The crushing of used glass into powder, heated up while injecting CO2 creates a foam, lightweight but abrasive, strong and cheap. Since landfills are keen to reduce their load, the recovery of glass on site and the local conversion into glass foam gives way to a new business model: “entrepreneurs get paid to receive raw materials”. The innovation is not limited to cascading of materials whereby the waste of one is an input for the other, the innovation extends to the business model whereby the key ingredients come with cash. In addition, if the factory is located close to (or even on) a landfill, the production facility could benefit from methane gas generated by decomposing organic waste, turning this greenhouse gas into a cheap energy source, cutting costs while further reducing its adverse impact on climate change.

The first cash flow

Ungerleider and Dillingham went on to create in 1994 Earthstone. Motivated by their desire to reduce strip mining they turned a known technique into a new business and quickly found a simple market entry in the niche market of physical abrasives. Blocks of recycled glass, with air bubbles and frustules similar to the strong diatom silica, clean a BBQ grill, remove paint, or smoothen fiber boards. Since the handling is limited to cutting blocks of glass foam into easy to handle abrasives, and the competition is expensive with a well documented adverse environmental impact, supply stores like Home Depot started carrying the recycled glass-based product. Once the first sales were confirmed, then production increased and improved moving on the experience curve, shifting from a batch to a continuous system, increasingly using local materials at lower cost, turning more competitive.

The opportunity

The field of applications is vast. While the US company Pittsburgh Corning, using a similar technique decided to focus on the market of building materials, with their first glass recycling factory in Belgium and a second in the Czech Republic, Ungerleider and Dillingham went on to discover a broad portfolio of applications. Today, Earthstone has eleven applications for recycled glass on the market. The latest opportunity is to provide hydroponic agriculture a growth medium, made from glass foam, that can be permanently recycled eliminating a waste stream that strained this argo-industry.

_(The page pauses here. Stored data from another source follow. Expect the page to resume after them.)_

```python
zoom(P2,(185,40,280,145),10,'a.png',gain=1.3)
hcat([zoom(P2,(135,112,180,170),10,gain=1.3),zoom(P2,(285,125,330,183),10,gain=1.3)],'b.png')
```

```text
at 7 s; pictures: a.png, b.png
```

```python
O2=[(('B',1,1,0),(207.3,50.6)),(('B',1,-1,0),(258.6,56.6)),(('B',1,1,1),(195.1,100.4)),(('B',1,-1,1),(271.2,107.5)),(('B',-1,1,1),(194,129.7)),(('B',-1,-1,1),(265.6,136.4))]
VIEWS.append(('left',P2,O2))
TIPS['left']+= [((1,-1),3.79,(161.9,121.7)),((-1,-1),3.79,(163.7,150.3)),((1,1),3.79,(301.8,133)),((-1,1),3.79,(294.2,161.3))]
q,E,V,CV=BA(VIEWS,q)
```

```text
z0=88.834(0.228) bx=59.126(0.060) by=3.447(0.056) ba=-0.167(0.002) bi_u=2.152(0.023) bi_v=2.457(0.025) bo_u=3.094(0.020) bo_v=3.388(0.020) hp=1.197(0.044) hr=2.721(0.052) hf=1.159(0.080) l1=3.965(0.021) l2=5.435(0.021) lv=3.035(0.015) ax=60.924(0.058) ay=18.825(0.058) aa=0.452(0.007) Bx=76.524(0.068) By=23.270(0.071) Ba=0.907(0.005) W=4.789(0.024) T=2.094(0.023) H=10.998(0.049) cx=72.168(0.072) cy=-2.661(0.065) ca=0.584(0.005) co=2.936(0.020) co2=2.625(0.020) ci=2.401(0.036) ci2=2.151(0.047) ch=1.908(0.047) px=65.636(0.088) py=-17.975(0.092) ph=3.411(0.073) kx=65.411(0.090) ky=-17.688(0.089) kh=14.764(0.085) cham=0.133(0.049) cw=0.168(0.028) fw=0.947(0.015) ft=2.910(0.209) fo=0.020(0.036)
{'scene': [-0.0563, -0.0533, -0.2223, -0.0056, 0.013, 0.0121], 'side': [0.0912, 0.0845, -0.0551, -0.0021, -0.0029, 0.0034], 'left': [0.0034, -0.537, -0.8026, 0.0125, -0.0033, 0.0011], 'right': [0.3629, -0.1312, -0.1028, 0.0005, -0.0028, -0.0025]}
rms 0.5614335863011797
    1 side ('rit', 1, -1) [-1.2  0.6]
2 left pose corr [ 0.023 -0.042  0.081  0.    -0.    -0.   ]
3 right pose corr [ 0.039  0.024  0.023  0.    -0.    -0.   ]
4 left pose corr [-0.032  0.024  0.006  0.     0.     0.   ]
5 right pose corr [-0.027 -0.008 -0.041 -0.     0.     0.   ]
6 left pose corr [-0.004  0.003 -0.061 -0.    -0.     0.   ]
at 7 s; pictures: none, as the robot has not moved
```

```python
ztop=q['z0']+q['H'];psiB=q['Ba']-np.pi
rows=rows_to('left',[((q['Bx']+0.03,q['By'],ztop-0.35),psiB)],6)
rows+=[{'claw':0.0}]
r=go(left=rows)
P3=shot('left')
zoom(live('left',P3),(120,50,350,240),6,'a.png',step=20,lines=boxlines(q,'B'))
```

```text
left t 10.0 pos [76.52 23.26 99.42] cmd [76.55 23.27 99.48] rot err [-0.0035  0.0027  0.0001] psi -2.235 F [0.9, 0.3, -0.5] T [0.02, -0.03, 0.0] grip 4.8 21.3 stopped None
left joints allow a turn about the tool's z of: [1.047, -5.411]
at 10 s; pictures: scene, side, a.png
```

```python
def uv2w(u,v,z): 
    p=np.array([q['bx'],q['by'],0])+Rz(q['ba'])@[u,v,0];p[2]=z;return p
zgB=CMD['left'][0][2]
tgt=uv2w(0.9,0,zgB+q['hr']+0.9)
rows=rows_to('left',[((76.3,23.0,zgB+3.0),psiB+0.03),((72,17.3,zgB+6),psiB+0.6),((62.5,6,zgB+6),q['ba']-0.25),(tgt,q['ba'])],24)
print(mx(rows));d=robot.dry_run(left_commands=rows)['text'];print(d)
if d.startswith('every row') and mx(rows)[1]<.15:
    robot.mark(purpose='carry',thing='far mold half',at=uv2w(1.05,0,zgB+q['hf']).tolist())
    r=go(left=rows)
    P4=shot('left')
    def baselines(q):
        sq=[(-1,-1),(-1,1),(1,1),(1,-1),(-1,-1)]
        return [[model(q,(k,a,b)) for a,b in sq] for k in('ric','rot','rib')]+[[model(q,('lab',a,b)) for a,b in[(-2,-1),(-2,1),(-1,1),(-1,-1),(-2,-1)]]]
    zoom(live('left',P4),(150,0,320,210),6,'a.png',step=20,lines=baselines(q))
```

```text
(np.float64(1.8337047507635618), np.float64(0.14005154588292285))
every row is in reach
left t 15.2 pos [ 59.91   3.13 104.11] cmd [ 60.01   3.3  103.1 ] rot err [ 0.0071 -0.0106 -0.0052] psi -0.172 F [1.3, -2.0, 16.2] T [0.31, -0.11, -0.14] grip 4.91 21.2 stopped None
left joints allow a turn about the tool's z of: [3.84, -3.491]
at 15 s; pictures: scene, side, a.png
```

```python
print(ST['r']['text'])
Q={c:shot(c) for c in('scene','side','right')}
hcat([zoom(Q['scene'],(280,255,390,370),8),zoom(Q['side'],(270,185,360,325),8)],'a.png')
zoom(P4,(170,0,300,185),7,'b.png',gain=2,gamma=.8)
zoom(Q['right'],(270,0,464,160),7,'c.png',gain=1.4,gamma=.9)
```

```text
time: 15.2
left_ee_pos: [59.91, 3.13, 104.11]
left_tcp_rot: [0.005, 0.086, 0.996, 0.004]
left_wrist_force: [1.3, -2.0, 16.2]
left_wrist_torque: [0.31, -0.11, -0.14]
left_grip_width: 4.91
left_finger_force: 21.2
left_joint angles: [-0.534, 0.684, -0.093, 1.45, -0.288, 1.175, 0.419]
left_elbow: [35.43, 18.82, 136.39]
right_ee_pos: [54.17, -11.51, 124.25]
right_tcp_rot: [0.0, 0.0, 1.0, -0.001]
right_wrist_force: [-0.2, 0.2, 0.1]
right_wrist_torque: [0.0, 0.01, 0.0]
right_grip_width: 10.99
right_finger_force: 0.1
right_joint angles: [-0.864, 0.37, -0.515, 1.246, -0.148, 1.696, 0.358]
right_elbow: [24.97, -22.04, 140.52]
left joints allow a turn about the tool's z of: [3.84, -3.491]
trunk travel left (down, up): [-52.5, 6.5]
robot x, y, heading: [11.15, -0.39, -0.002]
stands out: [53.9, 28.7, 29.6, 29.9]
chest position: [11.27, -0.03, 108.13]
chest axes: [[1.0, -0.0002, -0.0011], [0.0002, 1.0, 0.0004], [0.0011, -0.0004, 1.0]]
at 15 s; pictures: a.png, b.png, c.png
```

The Swedish building entrepreneur Åke Mård, located in Sundsvall, Sweden took blocks of glass foam and converted these into pre-fabricated foundations, walls and even roofs for homes. He discovered that glass – filled with tiny air bubbles – serves as a fire proof structural building material, not just as an insulation. This innovative construction technique has been approved by the European Union. No water permeates these blocks, no vermin eats its way through the walls, no fungi grow in the basement and the insulation factor outpaces known alternatives in price and performance. Mård realized that recycled glass performs four functions while serving as a physical structure.

The critical mass required to operate a commercially viable oven is estimated at 5 million bottles annually. By 2009, Earthstone processed 5.3 million bottles annually and is profitable. Considering the consumption of 200 glass bottles per family per year, then approximately 25,000 families are needed to make this business viable. The barrier to entry is relatively low. The main cost is energy, which could be supplied by a company with excess heat clustering activities like natural systems do, or it could be derived from the methane gas from organic waste that usually comes along with glass. The creation of these factories generate jobs, while improving the quality of building materials at competitive prices, unleashing entrepreneurship everywhere, reducing the need for transport and mined material.